El régimen, en los últimos días, ha atosigado al país con patrañas y mentiras de diversa índole tratando de mostrar una faceta de enmienda y modernidad. Sin embargo, simultáneamente profundiza el acoso y el cerco gubernamental contra la disidencia al cerrar los caminos para ejercer la oposición de manera civilizada y pacífica.
La crítica y el derecho a disentir los conculca de forma sistemática, mediante arbitrariedades y abusos; quienes discrepamos somos considerados por la dictadura como obstáculos, elementos antisociales que debemos ser suprimidos para facilitar la definitiva y urgente entronización de un orden totalitario.
Estamos asistiendo a la completa destrucción de la sociedad venezolana en los momentos en que es necesario proclamar con mayor fuerza el sentido de identidad nacional. Así lo demandan los avatares y requerimientos de un mundo moderno globalizado, sacudido por una crisis cuya duración y profundidad es impredecible y que compromete el presente y las posibilidades de nuestro país hacia el futuro.
El madurismo nos quiere dependientes, sumisos y excluidos; pretende imponernos la noción de que debemos aceptar todo por miedo a perder todo. Esta perversa manera de concebir nuestra participación en la sociedad nos ha generado un sentimiento angustioso por la descalificación del sentido de nuestras acciones como individuos. A su vez, esa angustia determina un giro de perspectiva, a un forzado eclipse de la ética de la responsabilidad con nosotros mismos y con la obligación de trazar firmemente la frontera entre nuestras convicciones y lo que se pretende imponernos. Ello nos debe reforzar la necesidad de reivindicar nuestro derecho a la movilización política para participar en la evolución de la vida de la República. Ese sentimiento -profundamente arraigado en cada uno de los ciudadanos- no puede ser negado ni escarnecido por un régimen totalitario, militarizado e íntimamente vinculado a un populismo de corte fascista.

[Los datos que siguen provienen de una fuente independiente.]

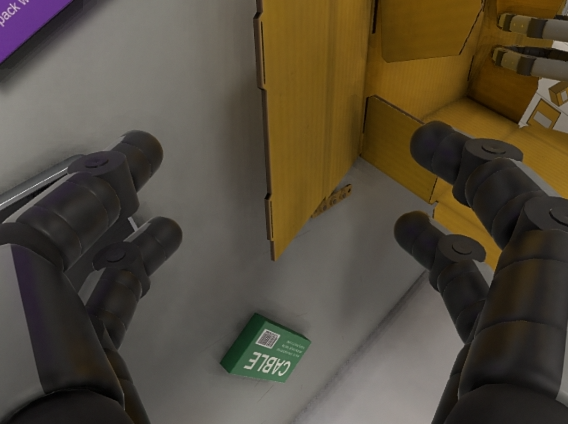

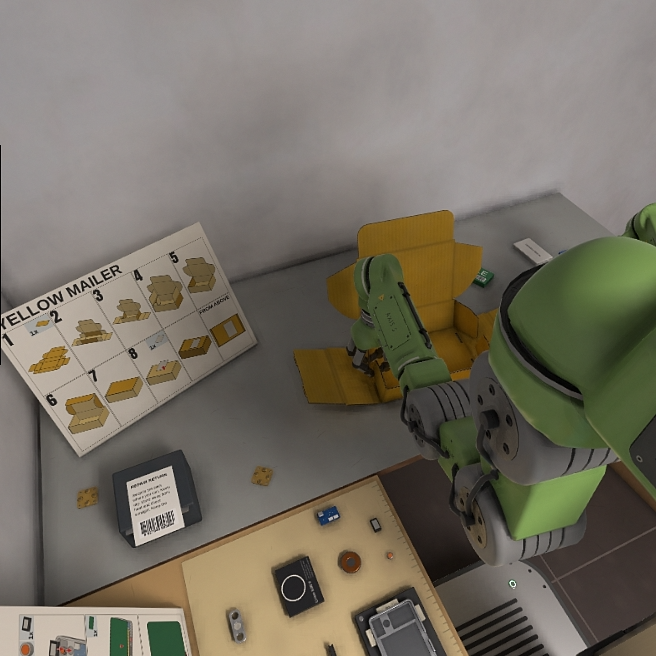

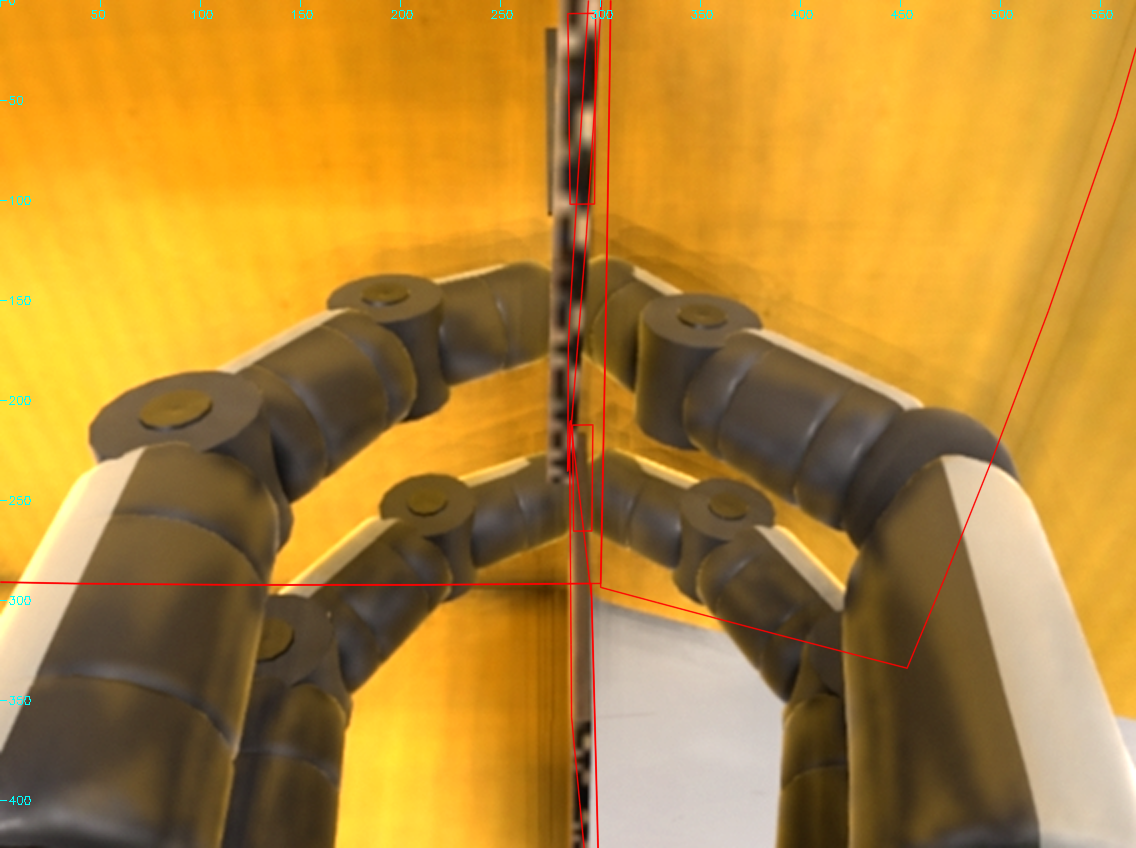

Aumenta, entonces, la distancia entre el Estado y una importante parte de la sociedad. Nadie, en su sano juicio, está dispuesto a admitir pasivamente que una voluntad política única sustituya la pluralidad de opiniones e intereses divergentes, ni tampoco que se elimine la posibilidad de manejarlos mediante su negociación o conflicto.

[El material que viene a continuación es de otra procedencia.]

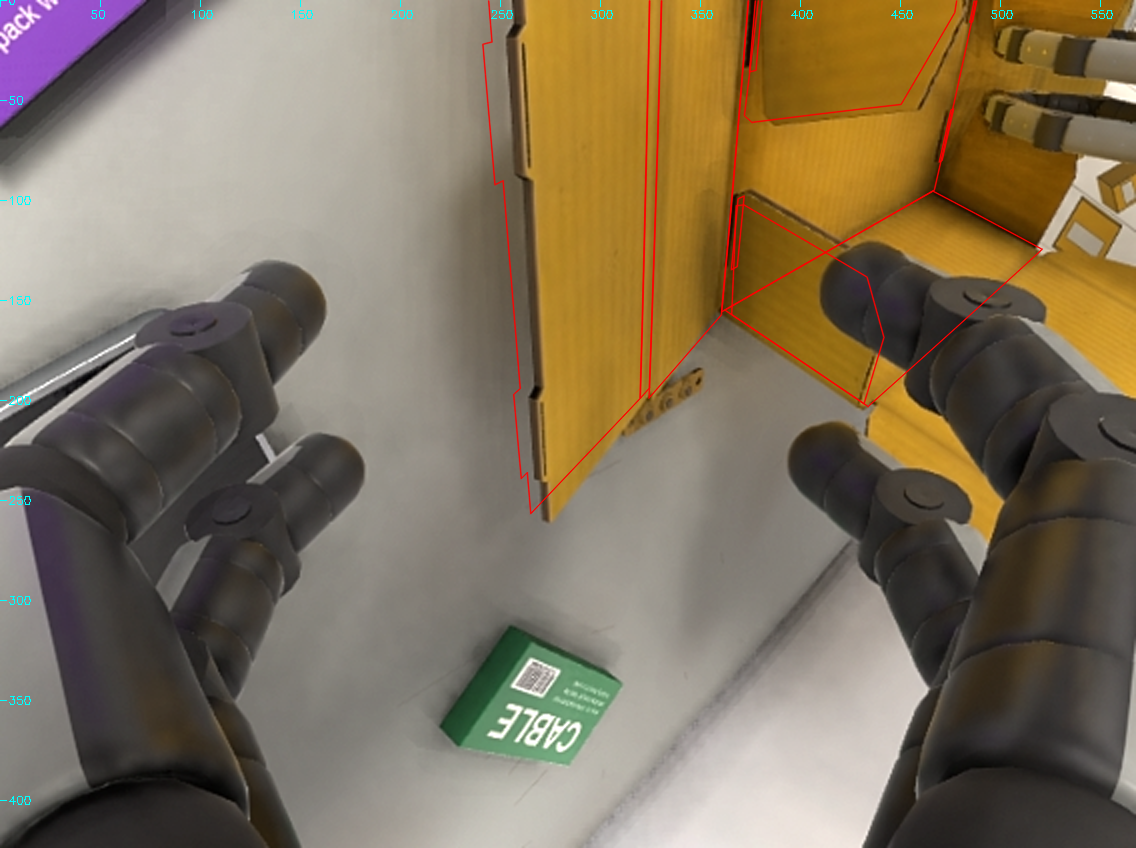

Debemos ser conscientes de que cuanto más fuerte sea nuestra apatía y desinterés frente a lo que ha venido ocurriendo en el país, más totalitaria y despótica se volverá la dictadura y no dejará lugar a la libertad personal, a la democracia, ni a las tradiciones si estas no se identifican con el poder del Estado. Ese poder absoluto del que hace gala y utiliza sistemáticamente el régimen, ha venido devorando vorazmente la acción autónoma de los actores sociales y a la sociedad civil. Nos suprime el espacio público y nos reduce a la condición de muchedumbre, de multitud dócil a la palabra y órdenes de un jefe. ¿Seguiremos tranquila y pasivamente de brazos cruzados? ¿Yo?, nunca.